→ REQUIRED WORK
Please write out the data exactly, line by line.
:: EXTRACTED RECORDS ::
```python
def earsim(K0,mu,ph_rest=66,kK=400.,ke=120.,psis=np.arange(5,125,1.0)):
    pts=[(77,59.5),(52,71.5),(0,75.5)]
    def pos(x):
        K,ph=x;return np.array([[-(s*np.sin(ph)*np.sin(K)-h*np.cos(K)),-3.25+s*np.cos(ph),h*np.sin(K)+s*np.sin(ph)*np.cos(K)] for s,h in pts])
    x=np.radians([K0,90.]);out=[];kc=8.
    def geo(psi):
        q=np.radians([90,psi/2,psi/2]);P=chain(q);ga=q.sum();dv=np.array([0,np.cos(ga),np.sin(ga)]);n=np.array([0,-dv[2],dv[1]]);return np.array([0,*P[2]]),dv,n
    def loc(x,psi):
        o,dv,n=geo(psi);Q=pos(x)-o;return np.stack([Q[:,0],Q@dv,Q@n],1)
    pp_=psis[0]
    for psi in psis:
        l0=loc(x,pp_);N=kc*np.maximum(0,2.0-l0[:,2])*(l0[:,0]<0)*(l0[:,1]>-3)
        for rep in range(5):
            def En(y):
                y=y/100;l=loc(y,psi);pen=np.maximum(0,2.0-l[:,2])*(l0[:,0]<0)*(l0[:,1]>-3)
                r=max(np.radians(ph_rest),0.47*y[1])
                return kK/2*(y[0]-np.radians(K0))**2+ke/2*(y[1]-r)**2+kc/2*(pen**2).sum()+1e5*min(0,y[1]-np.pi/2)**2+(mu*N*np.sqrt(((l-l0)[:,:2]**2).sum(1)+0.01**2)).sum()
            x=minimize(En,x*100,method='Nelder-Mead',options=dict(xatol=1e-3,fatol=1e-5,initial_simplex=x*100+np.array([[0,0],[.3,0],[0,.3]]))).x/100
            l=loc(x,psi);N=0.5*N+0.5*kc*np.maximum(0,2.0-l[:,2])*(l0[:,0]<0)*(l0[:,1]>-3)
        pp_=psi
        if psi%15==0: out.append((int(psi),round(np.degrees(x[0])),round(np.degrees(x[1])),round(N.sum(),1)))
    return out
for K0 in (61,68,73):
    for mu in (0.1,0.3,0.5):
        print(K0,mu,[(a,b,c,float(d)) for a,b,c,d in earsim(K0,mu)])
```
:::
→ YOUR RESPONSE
```python
def earsim(K0,mu,ph_rest=66,kK=400.,ke=120.,psis=np.arange(5,125,1.0)):
    pts=[(77,59.5),(52,71.5),(0,75.5)]
    def pos(x):
        K,ph=x;return np.array([[-(s*np.sin(ph)*np.sin(K)-h*np.cos(K)),-3.25+s*np.cos(ph),h*np.sin(K)+s*np.sin(ph)*np.cos(K)] for s,h in pts])
    x=np.radians([K0,90.]);out=[];kc=8.
    def geo(psi):
        q=np.radians([90,psi/2,psi/2]);P=chain(q);ga=q.sum();dv=np.array([0,np.cos(ga),np.sin(ga)]);n=np.array([0,-dv[2],dv[1]]);return np.array([0,*P[2]]),dv,n
    def loc(x,psi):
        o,dv,n=geo(psi);Q=pos(x)-o;return np.stack([Q[:,0],Q@dv,Q@n],1)
    pp_=psis[0]
    for psi in psis:
        l0=loc(x,pp_);N=kc*np.maximum(0,2.0-l0[:,2])*(l0[:,0]<0)*(l0[:,1]>-3)
        for rep in range(5):
            def En(y):
                y=y/100;l=loc(y,psi);pen=np.maximum(0,2.0-l[:,2])*(l0[:,0]<0)*(l0[:,1]>-3)
                r=max(np.radians(ph_rest),0.47*y[1])
                return kK/2*(y[0]-np.radians(K0))**2+ke/2*(y[1]-r)**2+kc/2*(pen**2).sum()+1e5*min(0,y[1]-np.pi/2)**2+(mu*N*np.sqrt(((l-l0)[:,:2]**2).sum(1)+0.01**2)).sum()
            x=minimize(En,x*100,method='Nelder-Mead',options=dict(xatol=1e-3,fatol=1e-5,initial_simplex=x*100+np.array([[0,0],[.3,0],[0,.3]]))).x/100
            l=loc(x,psi);N=0.5*N+0.5*kc*np.maximum(0,2.0-l[:,2])*(l0[:,0]<0)*(l0[:,1]>-3)
        pp_=psi
        if psi%15==0: out.append((int(psi),round(np.degrees(x[0])),round(np.degrees(x[1])),round(N.sum(),1)))
    return out
for K0 in (61,68,73):
    for mu in (0.1,0.3,0.5):
        print(K0,mu,[(a,b,c,float(d)) for a,b,c,d in earsim(K0,mu)])
```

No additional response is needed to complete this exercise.